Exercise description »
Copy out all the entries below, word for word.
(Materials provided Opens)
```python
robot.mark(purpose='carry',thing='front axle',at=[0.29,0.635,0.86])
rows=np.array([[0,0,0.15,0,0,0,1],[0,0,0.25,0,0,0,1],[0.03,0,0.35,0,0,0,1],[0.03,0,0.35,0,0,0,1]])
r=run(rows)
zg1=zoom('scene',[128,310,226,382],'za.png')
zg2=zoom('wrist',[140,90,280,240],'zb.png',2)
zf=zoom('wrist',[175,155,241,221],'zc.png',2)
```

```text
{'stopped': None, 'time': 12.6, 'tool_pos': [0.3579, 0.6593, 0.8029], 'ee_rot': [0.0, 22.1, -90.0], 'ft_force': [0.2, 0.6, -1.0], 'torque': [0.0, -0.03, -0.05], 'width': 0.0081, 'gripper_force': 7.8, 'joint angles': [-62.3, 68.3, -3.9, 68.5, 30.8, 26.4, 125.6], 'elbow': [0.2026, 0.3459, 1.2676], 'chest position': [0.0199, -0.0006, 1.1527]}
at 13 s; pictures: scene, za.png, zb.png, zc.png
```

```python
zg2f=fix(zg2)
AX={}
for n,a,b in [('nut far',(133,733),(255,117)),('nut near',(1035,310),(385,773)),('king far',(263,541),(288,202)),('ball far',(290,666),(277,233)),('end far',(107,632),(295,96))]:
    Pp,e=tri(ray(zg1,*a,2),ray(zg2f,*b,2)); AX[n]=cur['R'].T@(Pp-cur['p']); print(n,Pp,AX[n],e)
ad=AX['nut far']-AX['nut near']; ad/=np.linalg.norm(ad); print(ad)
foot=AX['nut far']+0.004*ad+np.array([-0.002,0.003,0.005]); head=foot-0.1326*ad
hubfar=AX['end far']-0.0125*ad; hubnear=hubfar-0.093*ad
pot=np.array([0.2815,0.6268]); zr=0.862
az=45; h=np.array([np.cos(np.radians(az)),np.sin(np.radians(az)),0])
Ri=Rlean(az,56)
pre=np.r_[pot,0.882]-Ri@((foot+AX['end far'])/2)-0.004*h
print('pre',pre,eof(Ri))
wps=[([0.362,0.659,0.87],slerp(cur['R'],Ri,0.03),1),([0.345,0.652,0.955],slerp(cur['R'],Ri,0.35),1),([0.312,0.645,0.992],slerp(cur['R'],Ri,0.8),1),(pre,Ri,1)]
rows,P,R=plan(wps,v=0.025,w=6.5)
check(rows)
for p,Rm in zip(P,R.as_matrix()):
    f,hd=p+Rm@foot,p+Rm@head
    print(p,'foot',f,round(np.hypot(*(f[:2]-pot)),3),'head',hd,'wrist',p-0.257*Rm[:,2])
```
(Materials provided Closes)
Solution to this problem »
```python
robot.mark(purpose='carry',thing='front axle',at=[0.29,0.635,0.86])
rows=np.array([[0,0,0.15,0,0,0,1],[0,0,0.25,0,0,0,1],[0.03,0,0.35,0,0,0,1],[0.03,0,0.35,0,0,0,1]])
r=run(rows)
zg1=zoom('scene',[128,310,226,382],'za.png')
zg2=zoom('wrist',[140,90,280,240],'zb.png',2)
zf=zoom('wrist',[175,155,241,221],'zc.png',2)
```

```text
{'stopped': None, 'time': 12.6, 'tool_pos': [0.3579, 0.6593, 0.8029], 'ee_rot': [0.0, 22.1, -90.0], 'ft_force': [0.2, 0.6, -1.0], 'torque': [0.0, -0.03, -0.05], 'width': 0.0081, 'gripper_force': 7.8, 'joint angles': [-62.3, 68.3, -3.9, 68.5, 30.8, 26.4, 125.6], 'elbow': [0.2026, 0.3459, 1.2676], 'chest position': [0.0199, -0.0006, 1.1527]}
at 13 s; pictures: scene, za.png, zb.png, zc.png
```

```python
zg2f=fix(zg2)
AX={}
for n,a,b in [('nut far',(133,733),(255,117)),('nut near',(1035,310),(385,773)),('king far',(263,541),(288,202)),('ball far',(290,666),(277,233)),('end far',(107,632),(295,96))]:
    Pp,e=tri(ray(zg1,*a,2),ray(zg2f,*b,2)); AX[n]=cur['R'].T@(Pp-cur['p']); print(n,Pp,AX[n],e)
ad=AX['nut far']-AX['nut near']; ad/=np.linalg.norm(ad); print(ad)
foot=AX['nut far']+0.004*ad+np.array([-0.002,0.003,0.005]); head=foot-0.1326*ad
hubfar=AX['end far']-0.0125*ad; hubnear=hubfar-0.093*ad
pot=np.array([0.2815,0.6268]); zr=0.862
az=45; h=np.array([np.cos(np.radians(az)),np.sin(np.radians(az)),0])
Ri=Rlean(az,56)
pre=np.r_[pot,0.882]-Ri@((foot+AX['end far'])/2)-0.004*h
print('pre',pre,eof(Ri))
wps=[([0.362,0.659,0.87],slerp(cur['R'],Ri,0.03),1),([0.345,0.652,0.955],slerp(cur['R'],Ri,0.35),1),([0.312,0.645,0.992],slerp(cur['R'],Ri,0.8),1),(pre,Ri,1)]
rows,P,R=plan(wps,v=0.025,w=6.5)
check(rows)
for p,Rm in zip(P,R.as_matrix()):
    f,hd=p+Rm@foot,p+Rm@head
    print(p,'foot',f,round(np.hypot(*(f[:2]-pot)),3),'head',hd,'wrist',p-0.257*Rm[:,2])
```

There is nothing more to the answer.